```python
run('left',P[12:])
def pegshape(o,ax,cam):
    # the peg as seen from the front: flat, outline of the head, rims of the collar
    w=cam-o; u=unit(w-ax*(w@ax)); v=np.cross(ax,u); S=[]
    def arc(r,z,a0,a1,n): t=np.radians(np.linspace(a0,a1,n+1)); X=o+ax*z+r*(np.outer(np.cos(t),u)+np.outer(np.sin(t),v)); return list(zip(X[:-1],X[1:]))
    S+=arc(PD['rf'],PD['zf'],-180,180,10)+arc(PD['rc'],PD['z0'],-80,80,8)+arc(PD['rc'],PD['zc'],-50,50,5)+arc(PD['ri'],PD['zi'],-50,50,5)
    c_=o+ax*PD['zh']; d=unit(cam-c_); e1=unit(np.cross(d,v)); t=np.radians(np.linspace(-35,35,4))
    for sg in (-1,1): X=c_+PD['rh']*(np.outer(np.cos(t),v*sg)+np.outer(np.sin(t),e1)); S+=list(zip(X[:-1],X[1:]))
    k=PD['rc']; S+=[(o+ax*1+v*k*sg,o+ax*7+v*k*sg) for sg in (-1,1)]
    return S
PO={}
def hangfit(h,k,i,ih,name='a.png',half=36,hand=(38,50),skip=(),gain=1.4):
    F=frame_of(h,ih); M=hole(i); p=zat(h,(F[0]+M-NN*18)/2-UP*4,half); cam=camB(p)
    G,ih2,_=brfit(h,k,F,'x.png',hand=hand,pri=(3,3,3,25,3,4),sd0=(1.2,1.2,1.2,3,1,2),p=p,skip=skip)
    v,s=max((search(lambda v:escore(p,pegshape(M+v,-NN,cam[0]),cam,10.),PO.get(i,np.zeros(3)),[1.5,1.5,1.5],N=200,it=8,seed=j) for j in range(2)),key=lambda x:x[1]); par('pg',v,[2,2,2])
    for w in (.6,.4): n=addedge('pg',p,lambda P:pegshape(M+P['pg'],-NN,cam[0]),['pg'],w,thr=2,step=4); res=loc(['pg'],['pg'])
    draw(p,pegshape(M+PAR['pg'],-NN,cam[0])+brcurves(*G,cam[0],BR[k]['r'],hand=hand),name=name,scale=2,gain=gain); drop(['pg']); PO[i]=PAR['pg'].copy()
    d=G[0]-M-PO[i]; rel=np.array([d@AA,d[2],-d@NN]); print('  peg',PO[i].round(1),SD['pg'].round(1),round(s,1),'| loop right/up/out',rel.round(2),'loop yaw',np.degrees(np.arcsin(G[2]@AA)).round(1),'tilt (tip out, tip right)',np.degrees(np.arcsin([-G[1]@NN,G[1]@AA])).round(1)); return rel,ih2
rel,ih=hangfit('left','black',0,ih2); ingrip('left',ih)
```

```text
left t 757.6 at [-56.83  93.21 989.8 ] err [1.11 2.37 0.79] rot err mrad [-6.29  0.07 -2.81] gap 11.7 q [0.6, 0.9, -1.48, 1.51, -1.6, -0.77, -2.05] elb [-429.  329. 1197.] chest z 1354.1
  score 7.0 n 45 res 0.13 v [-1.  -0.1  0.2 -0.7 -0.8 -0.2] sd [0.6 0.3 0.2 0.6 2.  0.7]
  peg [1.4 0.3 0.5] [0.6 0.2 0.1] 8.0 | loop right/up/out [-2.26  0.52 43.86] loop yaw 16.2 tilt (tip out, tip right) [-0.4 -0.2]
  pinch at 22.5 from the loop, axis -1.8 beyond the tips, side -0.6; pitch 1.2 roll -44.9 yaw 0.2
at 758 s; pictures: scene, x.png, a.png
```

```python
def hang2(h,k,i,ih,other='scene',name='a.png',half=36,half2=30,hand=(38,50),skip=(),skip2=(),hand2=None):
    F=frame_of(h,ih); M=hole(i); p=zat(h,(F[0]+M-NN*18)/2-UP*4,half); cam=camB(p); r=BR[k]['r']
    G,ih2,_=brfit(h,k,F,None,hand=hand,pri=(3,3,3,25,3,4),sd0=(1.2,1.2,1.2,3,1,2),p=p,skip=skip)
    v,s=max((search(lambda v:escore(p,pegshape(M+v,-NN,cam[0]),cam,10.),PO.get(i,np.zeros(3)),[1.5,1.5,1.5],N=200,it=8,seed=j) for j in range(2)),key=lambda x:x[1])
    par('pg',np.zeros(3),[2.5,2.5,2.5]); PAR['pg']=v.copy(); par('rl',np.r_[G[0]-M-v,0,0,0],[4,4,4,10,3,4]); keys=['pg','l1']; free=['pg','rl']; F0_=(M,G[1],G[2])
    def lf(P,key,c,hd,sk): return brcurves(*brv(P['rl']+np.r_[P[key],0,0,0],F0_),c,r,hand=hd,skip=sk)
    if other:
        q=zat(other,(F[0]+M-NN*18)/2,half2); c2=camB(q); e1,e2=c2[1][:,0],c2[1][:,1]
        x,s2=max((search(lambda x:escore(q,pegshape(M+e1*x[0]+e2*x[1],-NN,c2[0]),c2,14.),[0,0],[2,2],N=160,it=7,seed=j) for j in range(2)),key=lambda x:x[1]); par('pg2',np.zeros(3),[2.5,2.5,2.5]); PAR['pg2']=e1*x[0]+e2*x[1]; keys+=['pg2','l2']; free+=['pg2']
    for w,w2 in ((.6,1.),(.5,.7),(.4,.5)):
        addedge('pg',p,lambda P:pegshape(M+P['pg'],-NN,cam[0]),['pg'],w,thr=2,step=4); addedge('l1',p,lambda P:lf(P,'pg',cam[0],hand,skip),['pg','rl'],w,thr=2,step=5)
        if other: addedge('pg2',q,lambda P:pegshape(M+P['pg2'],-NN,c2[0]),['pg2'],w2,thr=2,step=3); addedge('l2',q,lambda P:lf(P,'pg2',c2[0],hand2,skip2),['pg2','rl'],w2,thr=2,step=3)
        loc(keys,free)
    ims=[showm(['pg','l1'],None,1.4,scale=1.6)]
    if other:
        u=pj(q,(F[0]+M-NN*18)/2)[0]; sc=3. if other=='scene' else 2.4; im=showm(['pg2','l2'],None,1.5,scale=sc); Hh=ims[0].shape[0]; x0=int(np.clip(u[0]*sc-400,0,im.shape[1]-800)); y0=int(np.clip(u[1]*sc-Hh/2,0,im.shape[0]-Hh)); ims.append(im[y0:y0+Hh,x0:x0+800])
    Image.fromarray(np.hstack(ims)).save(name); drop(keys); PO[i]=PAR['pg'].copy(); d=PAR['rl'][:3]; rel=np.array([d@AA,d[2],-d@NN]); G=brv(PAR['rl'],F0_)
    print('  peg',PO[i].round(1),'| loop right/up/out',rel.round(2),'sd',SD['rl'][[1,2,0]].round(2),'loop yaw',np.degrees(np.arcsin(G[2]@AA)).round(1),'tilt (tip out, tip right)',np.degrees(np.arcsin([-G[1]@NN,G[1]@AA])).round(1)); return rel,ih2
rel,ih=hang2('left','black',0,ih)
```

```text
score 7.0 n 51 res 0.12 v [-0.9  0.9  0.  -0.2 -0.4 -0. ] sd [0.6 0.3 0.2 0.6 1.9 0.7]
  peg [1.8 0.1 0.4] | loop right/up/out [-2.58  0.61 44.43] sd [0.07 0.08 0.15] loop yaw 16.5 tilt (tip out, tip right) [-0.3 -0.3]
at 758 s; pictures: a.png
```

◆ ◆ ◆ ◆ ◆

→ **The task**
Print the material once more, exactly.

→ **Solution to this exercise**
```python
run('left',P[12:])
def pegshape(o,ax,cam):
    # the peg as seen from the front: flat, outline of the head, rims of the collar
    w=cam-o; u=unit(w-ax*(w@ax)); v=np.cross(ax,u); S=[]
    def arc(r,z,a0,a1,n): t=np.radians(np.linspace(a0,a1,n+1)); X=o+ax*z+r*(np.outer(np.cos(t),u)+np.outer(np.sin(t),v)); return list(zip(X[:-1],X[1:]))
    S+=arc(PD['rf'],PD['zf'],-180,180,10)+arc(PD['rc'],PD['z0'],-80,80,8)+arc(PD['rc'],PD['zc'],-50,50,5)+arc(PD['ri'],PD['zi'],-50,50,5)
    c_=o+ax*PD['zh']; d=unit(cam-c_); e1=unit(np.cross(d,v)); t=np.radians(np.linspace(-35,35,4))
    for sg in (-1,1): X=c_+PD['rh']*(np.outer(np.cos(t),v*sg)+np.outer(np.sin(t),e1)); S+=list(zip(X[:-1],X[1:]))
    k=PD['rc']; S+=[(o+ax*1+v*k*sg,o+ax*7+v*k*sg) for sg in (-1,1)]
    return S
PO={}
def hangfit(h,k,i,ih,name='a.png',half=36,hand=(38,50),skip=(),gain=1.4):
    F=frame_of(h,ih); M=hole(i); p=zat(h,(F[0]+M-NN*18)/2-UP*4,half); cam=camB(p)
    G,ih2,_=brfit(h,k,F,'x.png',hand=hand,pri=(3,3,3,25,3,4),sd0=(1.2,1.2,1.2,3,1,2),p=p,skip=skip)
    v,s=max((search(lambda v:escore(p,pegshape(M+v,-NN,cam[0]),cam,10.),PO.get(i,np.zeros(3)),[1.5,1.5,1.5],N=200,it=8,seed=j) for j in range(2)),key=lambda x:x[1]); par('pg',v,[2,2,2])
    for w in (.6,.4): n=addedge('pg',p,lambda P:pegshape(M+P['pg'],-NN,cam[0]),['pg'],w,thr=2,step=4); res=loc(['pg'],['pg'])
    draw(p,pegshape(M+PAR['pg'],-NN,cam[0])+brcurves(*G,cam[0],BR[k]['r'],hand=hand),name=name,scale=2,gain=gain); drop(['pg']); PO[i]=PAR['pg'].copy()
    d=G[0]-M-PO[i]; rel=np.array([d@AA,d[2],-d@NN]); print('  peg',PO[i].round(1),SD['pg'].round(1),round(s,1),'| loop right/up/out',rel.round(2),'loop yaw',np.degrees(np.arcsin(G[2]@AA)).round(1),'tilt (tip out, tip right)',np.degrees(np.arcsin([-G[1]@NN,G[1]@AA])).round(1)); return rel,ih2
rel,ih=hangfit('left','black',0,ih2); ingrip('left',ih)
```

```text
left t 757.6 at [-56.83  93.21 989.8 ] err [1.11 2.37 0.79] rot err mrad [-6.29  0.07 -2.81] gap 11.7 q [0.6, 0.9, -1.48, 1.51, -1.6, -0.77, -2.05] elb [-429.  329. 1197.] chest z 1354.1
  score 7.0 n 45 res 0.13 v [-1.  -0.1  0.2 -0.7 -0.8 -0.2] sd [0.6 0.3 0.2 0.6 2.  0.7]
  peg [1.4 0.3 0.5] [0.6 0.2 0.1] 8.0 | loop right/up/out [-2.26  0.52 43.86] loop yaw 16.2 tilt (tip out, tip right) [-0.4 -0.2]
  pinch at 22.5 from the loop, axis -1.8 beyond the tips, side -0.6; pitch 1.2 roll -44.9 yaw 0.2
at 758 s; pictures: scene, x.png, a.png
```

```python
def hang2(h,k,i,ih,other='scene',name='a.png',half=36,half2=30,hand=(38,50),skip=(),skip2=(),hand2=None):
    F=frame_of(h,ih); M=hole(i); p=zat(h,(F[0]+M-NN*18)/2-UP*4,half); cam=camB(p); r=BR[k]['r']
    G,ih2,_=brfit(h,k,F,None,hand=hand,pri=(3,3,3,25,3,4),sd0=(1.2,1.2,1.2,3,1,2),p=p,skip=skip)
    v,s=max((search(lambda v:escore(p,pegshape(M+v,-NN,cam[0]),cam,10.),PO.get(i,np.zeros(3)),[1.5,1.5,1.5],N=200,it=8,seed=j) for j in range(2)),key=lambda x:x[1])
    par('pg',np.zeros(3),[2.5,2.5,2.5]); PAR['pg']=v.copy(); par('rl',np.r_[G[0]-M-v,0,0,0],[4,4,4,10,3,4]); keys=['pg','l1']; free=['pg','rl']; F0_=(M,G[1],G[2])
    def lf(P,key,c,hd,sk): return brcurves(*brv(P['rl']+np.r_[P[key],0,0,0],F0_),c,r,hand=hd,skip=sk)
    if other:
        q=zat(other,(F[0]+M-NN*18)/2,half2); c2=camB(q); e1,e2=c2[1][:,0],c2[1][:,1]
        x,s2=max((search(lambda x:escore(q,pegshape(M+e1*x[0]+e2*x[1],-NN,c2[0]),c2,14.),[0,0],[2,2],N=160,it=7,seed=j) for j in range(2)),key=lambda x:x[1]); par('pg2',np.zeros(3),[2.5,2.5,2.5]); PAR['pg2']=e1*x[0]+e2*x[1]; keys+=['pg2','l2']; free+=['pg2']
    for w,w2 in ((.6,1.),(.5,.7),(.4,.5)):
        addedge('pg',p,lambda P:pegshape(M+P['pg'],-NN,cam[0]),['pg'],w,thr=2,step=4); addedge('l1',p,lambda P:lf(P,'pg',cam[0],hand,skip),['pg','rl'],w,thr=2,step=5)
        if other: addedge('pg2',q,lambda P:pegshape(M+P['pg2'],-NN,c2[0]),['pg2'],w2,thr=2,step=3); addedge('l2',q,lambda P:lf(P,'pg2',c2[0],hand2,skip2),['pg2','rl'],w2,thr=2,step=3)
        loc(keys,free)
    ims=[showm(['pg','l1'],None,1.4,scale=1.6)]
    if other:
        u=pj(q,(F[0]+M-NN*18)/2)[0]; sc=3. if other=='scene' else 2.4; im=showm(['pg2','l2'],None,1.5,scale=sc); Hh=ims[0].shape[0]; x0=int(np.clip(u[0]*sc-400,0,im.shape[1]-800)); y0=int(np.clip(u[1]*sc-Hh/2,0,im.shape[0]-Hh)); ims.append(im[y0:y0+Hh,x0:x0+800])
    Image.fromarray(np.hstack(ims)).save(name); drop(keys); PO[i]=PAR['pg'].copy(); d=PAR['rl'][:3]; rel=np.array([d@AA,d[2],-d@NN]); G=brv(PAR['rl'],F0_)
    print('  peg',PO[i].round(1),'| loop right/up/out',rel.round(2),'sd',SD['rl'][[1,2,0]].round(2),'loop yaw',np.degrees(np.arcsin(G[2]@AA)).round(1),'tilt (tip out, tip right)',np.degrees(np.arcsin([-G[1]@NN,G[1]@AA])).round(1)); return rel,ih2
rel,ih=hang2('left','black',0,ih)
```

```text
score 7.0 n 51 res 0.12 v [-0.9  0.9  0.  -0.2 -0.4 -0. ] sd [0.6 0.3 0.2 0.6 1.9 0.7]
  peg [1.8 0.1 0.4] | loop right/up/out [-2.58  0.61 44.43] sd [0.07 0.08 0.15] loop yaw 16.5 tilt (tip out, tip right) [-0.3 -0.3]
at 758 s; pictures: a.png
```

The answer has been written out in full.